Is there a possibility to connect the master or slave arduino directly to my rasberry and read out the pulse meters???
-
With MySensors version 1.6 (currently in development) you can connect the Arduino to the Raspberry Pi's USB port using a FTDI or CH340G. That type of connection is called a serial gateway. Before 1.6, the gateways do not support local sensors.
-
So with 1.6 i can install the master software and connect my arduino master directly through usb without the rf24''s? ?
-
I am not entirely sure what a master is, but yes, I think you can.
-
I meen the master sketch like written above.

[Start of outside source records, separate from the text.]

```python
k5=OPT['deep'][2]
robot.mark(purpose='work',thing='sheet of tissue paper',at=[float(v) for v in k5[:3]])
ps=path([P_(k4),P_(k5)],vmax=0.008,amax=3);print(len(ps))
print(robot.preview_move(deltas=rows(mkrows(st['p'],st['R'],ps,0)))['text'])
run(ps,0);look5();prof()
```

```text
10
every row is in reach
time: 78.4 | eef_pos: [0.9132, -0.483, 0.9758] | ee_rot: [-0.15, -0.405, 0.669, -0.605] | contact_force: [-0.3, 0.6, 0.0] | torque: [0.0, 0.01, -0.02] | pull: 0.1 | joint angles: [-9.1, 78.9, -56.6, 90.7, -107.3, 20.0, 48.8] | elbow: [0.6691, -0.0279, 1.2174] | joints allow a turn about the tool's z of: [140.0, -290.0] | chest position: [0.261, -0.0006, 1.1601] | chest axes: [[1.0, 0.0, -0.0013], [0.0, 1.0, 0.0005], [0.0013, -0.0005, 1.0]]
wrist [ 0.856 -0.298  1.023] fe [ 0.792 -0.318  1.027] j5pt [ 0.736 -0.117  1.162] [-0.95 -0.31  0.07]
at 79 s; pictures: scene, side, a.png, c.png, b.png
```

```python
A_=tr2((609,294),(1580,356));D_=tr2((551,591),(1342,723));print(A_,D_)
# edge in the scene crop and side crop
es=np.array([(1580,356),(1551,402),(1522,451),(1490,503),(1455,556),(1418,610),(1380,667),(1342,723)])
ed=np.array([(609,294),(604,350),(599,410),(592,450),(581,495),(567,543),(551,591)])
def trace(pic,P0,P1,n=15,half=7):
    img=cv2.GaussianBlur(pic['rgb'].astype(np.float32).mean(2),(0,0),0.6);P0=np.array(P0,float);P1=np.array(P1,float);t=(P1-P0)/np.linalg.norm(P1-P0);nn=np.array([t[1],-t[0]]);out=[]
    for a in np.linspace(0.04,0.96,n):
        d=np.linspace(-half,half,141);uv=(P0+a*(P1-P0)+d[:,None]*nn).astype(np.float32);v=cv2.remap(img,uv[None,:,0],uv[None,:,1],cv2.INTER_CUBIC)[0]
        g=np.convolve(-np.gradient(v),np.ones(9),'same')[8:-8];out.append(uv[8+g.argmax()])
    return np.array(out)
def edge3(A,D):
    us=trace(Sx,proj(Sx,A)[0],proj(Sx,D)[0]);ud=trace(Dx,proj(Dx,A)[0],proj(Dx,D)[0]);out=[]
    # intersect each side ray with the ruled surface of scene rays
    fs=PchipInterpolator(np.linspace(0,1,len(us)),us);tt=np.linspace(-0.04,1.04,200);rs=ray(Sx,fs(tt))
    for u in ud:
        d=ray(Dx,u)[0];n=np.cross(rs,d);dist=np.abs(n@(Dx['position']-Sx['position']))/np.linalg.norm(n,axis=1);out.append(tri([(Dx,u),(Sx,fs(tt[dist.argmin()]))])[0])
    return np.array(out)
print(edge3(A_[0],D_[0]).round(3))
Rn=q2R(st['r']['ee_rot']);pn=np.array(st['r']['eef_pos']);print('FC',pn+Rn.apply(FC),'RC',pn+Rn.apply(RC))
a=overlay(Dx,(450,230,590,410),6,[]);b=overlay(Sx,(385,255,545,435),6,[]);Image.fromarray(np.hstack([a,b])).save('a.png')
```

I'd want to build a gateway but without the wireless RF part, just connect the master arduino directly through usb to the RasberryPi and readout the measurements.
So in general:
Kwh Meters -- cable --> Slave arduino <-- serial --> Master arduino <-- USB --> RasberryPi
-
@MarkV If you don't want it to be MySensors enabled and not used the display etc. it's easier to readout the slave with the raspberry. The protocol is a simple Json and if you use a nano for the slave you can connect it with usb..
-
Last weeks i'm trying to get it to work but without luck. Could you give a manual on how to get it working with json? What should we do? And how? On my rasberry, on the arduino and in domoticz??
-
@AWI
Goodmorning,
I've got a question, are you planning to re-write the script for the main and slave Arduino to the new MySensors 2.0 structuur?I've also tryed to look on github if there's a page from you, but didn't find it...
-
@MarkV I updated the sketch for main a few months ago to development (pre-2.0). Also changed it a little for stability and removed the (complicated) JSON library The slave has no MySensors dependency.
-
Super.
I've updated everything and it's up and running.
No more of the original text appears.